This guide covers how to use AlgEngine for training end-to-end autonomous driving models, running evaluations, extracting rare cases, and fine-tuning. AlgEngine is built on MMDetection3D and supports UniAD, VADv2, and HydraMDP architectures.
- Quick Reference
- Training
- Evaluation
- Rare Case Extraction
- Fine-Tuning
- Configuration
- Model Architectures
- Troubleshooting
cd projects/AlgEngine
# Training (8 GPUs)
./scripts/e2e_dist_train.sh <config> <num_gpus> [resume_checkpoint]
# Open-loop evaluation
./scripts/e2e_dist_eval.sh <config> <checkpoint> <num_gpus>
# Rare case extraction
python scripts/rare_case_sampling_by_pdms.py \
--pdm-result <csv_file> \
--base-split <yaml_file> \
--output-dir <output_dir>
# Closed-loop evaluation
bash scripts/run_ray_distributed_testing.sh <config> <checkpoint> <model_name> <data_type> <react_type>Before training, ensure:
- ✅ AlgEngine environment installed (
algengineconda env) - ✅ Data prepared (see Data Organization)

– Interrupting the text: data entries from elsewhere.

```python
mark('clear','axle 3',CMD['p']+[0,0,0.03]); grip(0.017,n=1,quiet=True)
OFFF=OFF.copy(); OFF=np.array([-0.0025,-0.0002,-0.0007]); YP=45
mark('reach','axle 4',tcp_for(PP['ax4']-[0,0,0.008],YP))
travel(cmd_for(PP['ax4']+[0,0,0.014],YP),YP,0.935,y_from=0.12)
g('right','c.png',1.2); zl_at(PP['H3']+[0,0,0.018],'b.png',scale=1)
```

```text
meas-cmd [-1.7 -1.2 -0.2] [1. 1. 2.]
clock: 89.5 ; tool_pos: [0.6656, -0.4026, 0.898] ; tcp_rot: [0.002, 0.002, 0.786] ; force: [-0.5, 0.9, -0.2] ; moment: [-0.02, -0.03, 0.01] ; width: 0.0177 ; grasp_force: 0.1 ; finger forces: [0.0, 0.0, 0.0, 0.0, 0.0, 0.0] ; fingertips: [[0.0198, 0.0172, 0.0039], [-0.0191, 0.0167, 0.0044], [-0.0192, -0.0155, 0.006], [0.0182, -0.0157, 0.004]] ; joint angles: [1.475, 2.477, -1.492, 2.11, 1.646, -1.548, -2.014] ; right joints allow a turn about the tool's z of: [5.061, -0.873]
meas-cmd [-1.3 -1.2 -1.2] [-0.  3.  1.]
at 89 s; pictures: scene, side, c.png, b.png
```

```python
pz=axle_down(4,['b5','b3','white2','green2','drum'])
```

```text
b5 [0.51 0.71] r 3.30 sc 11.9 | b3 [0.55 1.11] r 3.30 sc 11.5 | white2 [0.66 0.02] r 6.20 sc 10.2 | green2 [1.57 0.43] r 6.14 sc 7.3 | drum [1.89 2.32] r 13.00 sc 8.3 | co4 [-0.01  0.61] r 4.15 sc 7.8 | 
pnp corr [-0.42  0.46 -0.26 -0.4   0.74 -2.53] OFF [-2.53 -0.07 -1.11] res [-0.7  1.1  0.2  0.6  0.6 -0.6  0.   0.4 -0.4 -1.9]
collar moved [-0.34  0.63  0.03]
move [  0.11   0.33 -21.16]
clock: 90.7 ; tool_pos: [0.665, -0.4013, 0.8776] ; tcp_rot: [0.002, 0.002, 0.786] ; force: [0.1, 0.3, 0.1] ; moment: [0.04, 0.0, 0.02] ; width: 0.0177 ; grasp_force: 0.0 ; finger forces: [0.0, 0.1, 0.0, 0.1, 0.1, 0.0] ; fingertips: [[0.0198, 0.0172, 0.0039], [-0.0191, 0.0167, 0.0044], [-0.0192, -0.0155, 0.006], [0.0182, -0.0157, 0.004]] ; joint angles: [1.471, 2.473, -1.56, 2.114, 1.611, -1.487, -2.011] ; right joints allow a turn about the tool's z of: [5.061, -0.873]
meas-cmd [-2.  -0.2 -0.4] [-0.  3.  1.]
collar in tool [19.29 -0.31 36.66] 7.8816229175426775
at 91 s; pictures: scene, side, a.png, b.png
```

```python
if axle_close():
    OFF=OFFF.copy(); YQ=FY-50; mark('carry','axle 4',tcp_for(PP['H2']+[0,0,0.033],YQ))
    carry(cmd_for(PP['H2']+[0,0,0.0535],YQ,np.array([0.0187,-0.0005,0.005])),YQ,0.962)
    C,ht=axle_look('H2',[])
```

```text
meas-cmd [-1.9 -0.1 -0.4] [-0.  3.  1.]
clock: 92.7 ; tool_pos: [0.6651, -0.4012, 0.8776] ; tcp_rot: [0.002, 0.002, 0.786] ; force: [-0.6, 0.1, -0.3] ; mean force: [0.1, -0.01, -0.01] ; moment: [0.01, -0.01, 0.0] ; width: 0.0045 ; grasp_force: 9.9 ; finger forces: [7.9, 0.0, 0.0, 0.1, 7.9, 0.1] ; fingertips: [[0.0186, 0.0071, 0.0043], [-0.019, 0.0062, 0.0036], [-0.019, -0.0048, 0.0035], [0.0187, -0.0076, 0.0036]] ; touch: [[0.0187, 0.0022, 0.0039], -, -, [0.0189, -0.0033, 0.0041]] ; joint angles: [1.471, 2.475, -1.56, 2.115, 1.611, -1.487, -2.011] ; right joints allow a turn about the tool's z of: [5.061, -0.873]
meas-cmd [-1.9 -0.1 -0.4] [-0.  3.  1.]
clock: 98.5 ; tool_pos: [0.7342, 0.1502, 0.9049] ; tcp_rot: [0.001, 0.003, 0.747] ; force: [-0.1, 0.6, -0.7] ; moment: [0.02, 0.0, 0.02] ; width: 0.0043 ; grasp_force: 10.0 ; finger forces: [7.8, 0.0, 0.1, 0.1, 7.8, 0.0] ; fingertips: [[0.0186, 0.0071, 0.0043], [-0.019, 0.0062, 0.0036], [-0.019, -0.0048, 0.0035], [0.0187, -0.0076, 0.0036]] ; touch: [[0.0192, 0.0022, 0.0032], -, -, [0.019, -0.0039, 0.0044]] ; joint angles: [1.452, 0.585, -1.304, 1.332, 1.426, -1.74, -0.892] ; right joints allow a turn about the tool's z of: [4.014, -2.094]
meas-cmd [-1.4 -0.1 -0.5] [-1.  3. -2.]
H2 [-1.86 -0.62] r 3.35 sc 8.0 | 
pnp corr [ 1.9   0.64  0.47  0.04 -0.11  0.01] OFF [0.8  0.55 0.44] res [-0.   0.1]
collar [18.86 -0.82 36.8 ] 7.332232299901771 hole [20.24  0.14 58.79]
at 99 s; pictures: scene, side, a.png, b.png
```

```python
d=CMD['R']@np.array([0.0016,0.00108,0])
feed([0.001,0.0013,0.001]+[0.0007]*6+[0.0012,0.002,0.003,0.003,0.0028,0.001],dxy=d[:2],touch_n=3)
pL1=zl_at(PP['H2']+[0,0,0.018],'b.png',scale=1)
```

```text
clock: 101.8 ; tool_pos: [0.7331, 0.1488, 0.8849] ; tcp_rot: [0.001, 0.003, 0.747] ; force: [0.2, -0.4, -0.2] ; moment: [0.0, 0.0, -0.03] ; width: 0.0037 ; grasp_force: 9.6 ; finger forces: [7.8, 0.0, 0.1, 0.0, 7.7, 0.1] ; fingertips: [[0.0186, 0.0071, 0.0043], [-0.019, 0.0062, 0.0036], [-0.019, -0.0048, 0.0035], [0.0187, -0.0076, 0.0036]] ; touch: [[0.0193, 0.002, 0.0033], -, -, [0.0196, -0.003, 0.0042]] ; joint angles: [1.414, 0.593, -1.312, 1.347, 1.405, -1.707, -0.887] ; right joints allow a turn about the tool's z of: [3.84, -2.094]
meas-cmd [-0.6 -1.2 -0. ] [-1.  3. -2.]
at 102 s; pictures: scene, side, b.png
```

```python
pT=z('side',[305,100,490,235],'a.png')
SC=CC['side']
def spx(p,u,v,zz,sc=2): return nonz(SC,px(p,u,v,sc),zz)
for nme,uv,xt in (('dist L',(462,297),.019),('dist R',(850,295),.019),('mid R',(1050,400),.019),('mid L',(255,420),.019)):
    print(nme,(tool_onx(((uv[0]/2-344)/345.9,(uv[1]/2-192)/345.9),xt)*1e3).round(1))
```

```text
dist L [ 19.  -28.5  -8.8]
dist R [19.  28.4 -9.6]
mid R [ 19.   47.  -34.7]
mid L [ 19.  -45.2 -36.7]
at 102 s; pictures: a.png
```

- ✅ Pre-trained backbone weights downloaded
Train a model on 50% of the training data:
conda activate algengine
cd projects/AlgEngine
# Train VADv2 with 50% data (8 GPUs)
./scripts/e2e_dist_train.sh configs/worldengine/e2e_vadv2_50pct.py 8Arguments:
<config>: Configuration file path<num_gpus>: Number of GPUs to use[resume_checkpoint](optional): Checkpoint to resume from
./scripts/e2e_dist_train.sh configs/worldengine/e2e_vadv2_100pct.py 8Resume from a checkpoint:
./scripts/e2e_dist_train.sh \
configs/worldengine/e2e_vadv2_50pct.py \
8 \
work_dirs/e2e_vadv2_50pct/latest.pthAuto-resume: If latest.pth exists in work_dirs/, training will auto-resume.
# Watch training log
tail -f work_dirs/e2e_vadv2_50pct/logs/train.*
# TensorBoard (if enabled)
tensorboard --logdir work_dirs/e2e_vadv2_50pct/tf_logsKey metrics to monitor:
loss: Total training loss (should decrease)loss_planning: Planning lossloss_track: Tracking lossade_4s: Average displacement error at 4 secondsfde_4s: Final displacement error at 4 seconds
work_dirs/e2e_vadv2_50pct/
├── e2e_vadv2_50pct.py # Config backup
├── logs/
│ └── train.26040614* # Training logs
├── epoch_1.pth # Checkpoints
├── epoch_2.pth
...
├── epoch_20.pth
└── latest.pth # Symlink to latest checkpoint
Evaluate model predictions against ground truth trajectories.
conda activate algengine
cd projects/AlgEngine
# Evaluate on navtest (8 GPUs)
./scripts/e2e_dist_eval.sh \
configs/worldengine/e2e_vadv2_50pct.py \
work_dirs/e2e_vadv2_50pct/epoch_20.pth \
8Output:
work_dirs/e2e_vadv2_50pct/
└── navtest.csv # Evaluation results
Evaluate on known rare navtest cases:
./scripts/e2e_dist_eval_navtest_failures.sh \
configs/worldengine/e2e_vadv2_50pct.py \
work_dirs/e2e_vadv2_50pct/epoch_20.pth \
8Output:
work_dirs/e2e_vadv2_50pct/
└── navtest_failures.csv # rare navtest cases only
Open-loop metrics CSV format:
token,ade_4s,fde_4s,no_at_fault_collisions,drivable_area_compliance,ego_progress,comfort,score
abc123,0.42,0.85,1.0,0.95,0.88,0.92,0.89
...Key metrics:
ade_4s: Average trajectory error over 4 seconds (meters, lower is better)fde_4s: Final position error at 4 seconds (meters, lower is better)no_at_fault_collisions: Collision avoidance rate (0-1, higher is better)drivable_area_compliance: Stay in drivable area (0-1, higher is better)ego_progress: Route completion (0-1, higher is better)comfort: Comfort metric (0-1, higher is better)score: Overall PDM score (0-1, higher is better)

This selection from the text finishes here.